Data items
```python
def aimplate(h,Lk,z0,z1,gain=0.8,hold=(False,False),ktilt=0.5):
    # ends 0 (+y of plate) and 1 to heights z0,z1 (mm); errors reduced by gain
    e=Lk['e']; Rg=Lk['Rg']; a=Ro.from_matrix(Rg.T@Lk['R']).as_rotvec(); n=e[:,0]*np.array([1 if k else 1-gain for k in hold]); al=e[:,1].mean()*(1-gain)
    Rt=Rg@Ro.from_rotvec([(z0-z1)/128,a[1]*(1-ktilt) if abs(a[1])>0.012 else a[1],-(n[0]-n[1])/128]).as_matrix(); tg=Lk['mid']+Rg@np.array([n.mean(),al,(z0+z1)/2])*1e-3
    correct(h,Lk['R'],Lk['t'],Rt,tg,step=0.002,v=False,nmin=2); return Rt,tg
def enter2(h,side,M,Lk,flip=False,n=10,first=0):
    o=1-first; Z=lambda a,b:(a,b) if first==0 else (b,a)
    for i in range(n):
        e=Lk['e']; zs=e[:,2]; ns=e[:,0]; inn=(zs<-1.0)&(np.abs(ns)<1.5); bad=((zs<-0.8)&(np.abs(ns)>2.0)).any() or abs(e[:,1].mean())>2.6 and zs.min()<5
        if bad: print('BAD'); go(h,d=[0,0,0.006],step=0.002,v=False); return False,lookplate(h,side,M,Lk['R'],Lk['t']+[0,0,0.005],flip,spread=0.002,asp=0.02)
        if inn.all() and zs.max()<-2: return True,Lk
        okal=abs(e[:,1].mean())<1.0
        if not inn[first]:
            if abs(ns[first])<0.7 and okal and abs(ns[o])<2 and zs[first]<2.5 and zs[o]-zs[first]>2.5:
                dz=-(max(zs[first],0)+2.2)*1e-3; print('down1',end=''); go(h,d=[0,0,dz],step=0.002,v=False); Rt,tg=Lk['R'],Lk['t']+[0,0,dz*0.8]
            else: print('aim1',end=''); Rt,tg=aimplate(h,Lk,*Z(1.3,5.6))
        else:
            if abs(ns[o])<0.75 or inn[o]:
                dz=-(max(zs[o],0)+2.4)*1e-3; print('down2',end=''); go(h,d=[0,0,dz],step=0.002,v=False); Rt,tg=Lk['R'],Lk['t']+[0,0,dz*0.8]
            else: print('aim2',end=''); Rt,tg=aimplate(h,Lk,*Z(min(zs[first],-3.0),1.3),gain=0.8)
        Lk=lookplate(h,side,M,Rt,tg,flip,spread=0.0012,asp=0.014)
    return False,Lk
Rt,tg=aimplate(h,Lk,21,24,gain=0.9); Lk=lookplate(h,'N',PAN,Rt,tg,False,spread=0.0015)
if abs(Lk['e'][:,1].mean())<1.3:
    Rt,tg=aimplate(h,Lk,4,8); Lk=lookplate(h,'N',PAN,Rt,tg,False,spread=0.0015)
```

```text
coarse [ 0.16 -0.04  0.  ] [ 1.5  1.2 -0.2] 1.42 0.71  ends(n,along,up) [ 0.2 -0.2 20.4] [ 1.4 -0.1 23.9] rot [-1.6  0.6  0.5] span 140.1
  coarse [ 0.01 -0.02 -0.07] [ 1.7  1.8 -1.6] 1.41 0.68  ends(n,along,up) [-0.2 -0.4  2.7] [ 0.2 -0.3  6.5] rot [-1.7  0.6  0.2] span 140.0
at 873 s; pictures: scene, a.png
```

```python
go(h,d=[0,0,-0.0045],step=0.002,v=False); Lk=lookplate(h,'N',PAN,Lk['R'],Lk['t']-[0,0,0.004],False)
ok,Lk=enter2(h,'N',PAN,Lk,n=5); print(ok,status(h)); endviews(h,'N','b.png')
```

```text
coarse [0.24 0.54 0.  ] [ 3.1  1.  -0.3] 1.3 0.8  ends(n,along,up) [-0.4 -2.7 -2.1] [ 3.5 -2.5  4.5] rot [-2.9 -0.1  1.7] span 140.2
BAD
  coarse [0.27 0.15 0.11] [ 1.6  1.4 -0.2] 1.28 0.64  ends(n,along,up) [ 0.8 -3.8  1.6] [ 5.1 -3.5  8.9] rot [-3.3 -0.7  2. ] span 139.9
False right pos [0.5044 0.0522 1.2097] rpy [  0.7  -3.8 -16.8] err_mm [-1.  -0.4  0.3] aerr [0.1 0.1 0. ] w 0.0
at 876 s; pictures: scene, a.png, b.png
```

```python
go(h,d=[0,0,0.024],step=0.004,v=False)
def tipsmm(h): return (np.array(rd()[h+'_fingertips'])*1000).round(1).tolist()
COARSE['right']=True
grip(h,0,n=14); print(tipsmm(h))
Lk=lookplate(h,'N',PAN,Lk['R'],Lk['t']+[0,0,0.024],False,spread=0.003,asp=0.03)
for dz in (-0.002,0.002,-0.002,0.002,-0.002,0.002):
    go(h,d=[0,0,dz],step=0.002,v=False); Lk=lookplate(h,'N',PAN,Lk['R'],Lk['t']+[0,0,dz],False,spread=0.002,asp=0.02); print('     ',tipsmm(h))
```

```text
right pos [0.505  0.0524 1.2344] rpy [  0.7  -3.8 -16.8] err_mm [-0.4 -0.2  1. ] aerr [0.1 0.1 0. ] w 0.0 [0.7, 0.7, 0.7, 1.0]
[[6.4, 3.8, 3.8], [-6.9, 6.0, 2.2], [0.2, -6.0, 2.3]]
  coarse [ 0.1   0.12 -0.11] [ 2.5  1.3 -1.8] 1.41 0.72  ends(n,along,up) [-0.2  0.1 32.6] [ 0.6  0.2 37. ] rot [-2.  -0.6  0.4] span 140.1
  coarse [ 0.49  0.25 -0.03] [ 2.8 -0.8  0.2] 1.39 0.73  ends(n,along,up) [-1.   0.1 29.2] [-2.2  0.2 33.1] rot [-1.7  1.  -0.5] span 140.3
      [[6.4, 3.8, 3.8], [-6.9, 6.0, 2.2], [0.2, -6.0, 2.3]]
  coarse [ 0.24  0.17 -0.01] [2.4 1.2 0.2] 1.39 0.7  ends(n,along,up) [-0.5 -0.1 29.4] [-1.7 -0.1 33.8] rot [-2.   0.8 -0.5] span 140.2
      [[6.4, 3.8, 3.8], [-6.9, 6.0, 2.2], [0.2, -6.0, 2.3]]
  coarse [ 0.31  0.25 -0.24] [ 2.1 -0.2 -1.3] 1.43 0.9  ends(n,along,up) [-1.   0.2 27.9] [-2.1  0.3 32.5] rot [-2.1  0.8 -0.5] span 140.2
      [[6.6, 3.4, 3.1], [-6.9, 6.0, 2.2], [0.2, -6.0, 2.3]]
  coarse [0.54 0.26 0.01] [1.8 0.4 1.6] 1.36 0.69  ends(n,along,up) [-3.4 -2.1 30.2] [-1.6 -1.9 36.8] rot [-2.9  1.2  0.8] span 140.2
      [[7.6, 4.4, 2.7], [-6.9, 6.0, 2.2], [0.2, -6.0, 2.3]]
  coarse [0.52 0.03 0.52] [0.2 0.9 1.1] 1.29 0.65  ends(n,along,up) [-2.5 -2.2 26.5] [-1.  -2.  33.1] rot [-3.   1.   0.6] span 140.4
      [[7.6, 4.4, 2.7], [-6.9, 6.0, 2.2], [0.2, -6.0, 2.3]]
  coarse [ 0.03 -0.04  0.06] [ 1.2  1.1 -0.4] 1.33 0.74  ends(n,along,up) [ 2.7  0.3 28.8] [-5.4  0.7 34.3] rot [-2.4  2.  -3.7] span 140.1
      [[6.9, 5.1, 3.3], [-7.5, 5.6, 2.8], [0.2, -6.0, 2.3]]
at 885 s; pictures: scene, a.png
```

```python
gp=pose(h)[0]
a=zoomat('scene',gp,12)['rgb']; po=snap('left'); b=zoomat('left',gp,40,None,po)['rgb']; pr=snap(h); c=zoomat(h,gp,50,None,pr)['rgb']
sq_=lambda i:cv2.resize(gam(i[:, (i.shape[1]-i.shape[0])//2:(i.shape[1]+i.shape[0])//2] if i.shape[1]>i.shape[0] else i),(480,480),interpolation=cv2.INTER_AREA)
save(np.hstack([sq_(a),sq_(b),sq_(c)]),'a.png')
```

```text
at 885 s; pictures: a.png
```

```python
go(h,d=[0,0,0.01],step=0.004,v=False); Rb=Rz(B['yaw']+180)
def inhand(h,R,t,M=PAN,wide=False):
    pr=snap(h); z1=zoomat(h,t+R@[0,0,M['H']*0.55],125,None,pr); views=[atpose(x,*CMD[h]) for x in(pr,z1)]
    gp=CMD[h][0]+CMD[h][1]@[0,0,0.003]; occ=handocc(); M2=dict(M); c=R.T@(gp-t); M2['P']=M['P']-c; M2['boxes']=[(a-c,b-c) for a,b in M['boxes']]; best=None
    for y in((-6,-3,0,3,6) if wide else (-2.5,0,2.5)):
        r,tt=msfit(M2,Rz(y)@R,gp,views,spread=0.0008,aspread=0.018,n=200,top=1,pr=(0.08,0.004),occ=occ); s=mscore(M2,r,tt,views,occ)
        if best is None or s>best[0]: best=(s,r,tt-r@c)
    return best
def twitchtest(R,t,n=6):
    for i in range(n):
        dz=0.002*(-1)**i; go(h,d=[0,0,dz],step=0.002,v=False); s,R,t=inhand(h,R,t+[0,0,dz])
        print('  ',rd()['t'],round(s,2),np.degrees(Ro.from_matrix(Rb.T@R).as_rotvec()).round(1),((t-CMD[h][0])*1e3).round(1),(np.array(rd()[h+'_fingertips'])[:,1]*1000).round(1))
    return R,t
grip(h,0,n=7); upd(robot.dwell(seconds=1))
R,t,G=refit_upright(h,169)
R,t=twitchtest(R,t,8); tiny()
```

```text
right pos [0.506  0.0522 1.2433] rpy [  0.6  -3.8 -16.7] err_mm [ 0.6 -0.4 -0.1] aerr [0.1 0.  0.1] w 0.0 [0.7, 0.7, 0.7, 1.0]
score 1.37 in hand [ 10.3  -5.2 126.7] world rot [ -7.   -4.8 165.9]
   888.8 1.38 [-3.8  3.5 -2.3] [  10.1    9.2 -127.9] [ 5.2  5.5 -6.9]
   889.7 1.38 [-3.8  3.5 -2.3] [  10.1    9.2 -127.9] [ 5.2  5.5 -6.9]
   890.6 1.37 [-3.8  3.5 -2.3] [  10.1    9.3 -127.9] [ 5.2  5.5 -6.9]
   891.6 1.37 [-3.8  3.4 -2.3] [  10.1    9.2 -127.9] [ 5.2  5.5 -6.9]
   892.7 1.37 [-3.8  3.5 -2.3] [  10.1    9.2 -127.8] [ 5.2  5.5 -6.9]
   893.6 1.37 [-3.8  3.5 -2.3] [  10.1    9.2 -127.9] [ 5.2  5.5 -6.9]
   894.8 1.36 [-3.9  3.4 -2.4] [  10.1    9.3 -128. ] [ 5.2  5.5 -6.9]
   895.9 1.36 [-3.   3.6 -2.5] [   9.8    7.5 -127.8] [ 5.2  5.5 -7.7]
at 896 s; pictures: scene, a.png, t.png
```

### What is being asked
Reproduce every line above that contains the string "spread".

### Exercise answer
        if bad: print('BAD'); go(h,d=[0,0,0.006],step=0.002,v=False); return False,lookplate(h,side,M,Lk['R'],Lk['t']+[0,0,0.005],flip,spread=0.002,asp=0.02)
        Lk=lookplate(h,side,M,Rt,tg,flip,spread=0.0012,asp=0.014)
Rt,tg=aimplate(h,Lk,21,24,gain=0.9); Lk=lookplate(h,'N',PAN,Rt,tg,False,spread=0.0015)
    Rt,tg=aimplate(h,Lk,4,8); Lk=lookplate(h,'N',PAN,Rt,tg,False,spread=0.0015)
Lk=lookplate(h,'N',PAN,Lk['R'],Lk['t']+[0,0,0.024],False,spread=0.003,asp=0.03)
    go(h,d=[0,0,dz],step=0.002,v=False); Lk=lookplate(h,'N',PAN,Lk['R'],Lk['t']+[0,0,dz],False,spread=0.002,asp=0.02); print('     ',tipsmm(h))
        r,tt=msfit(M2,Rz(y)@R,gp,views,spread=0.0008,aspread=0.018,n=200,top=1,pr=(0.08,0.004),occ=occ); s=mscore(M2,r,tt,views,occ)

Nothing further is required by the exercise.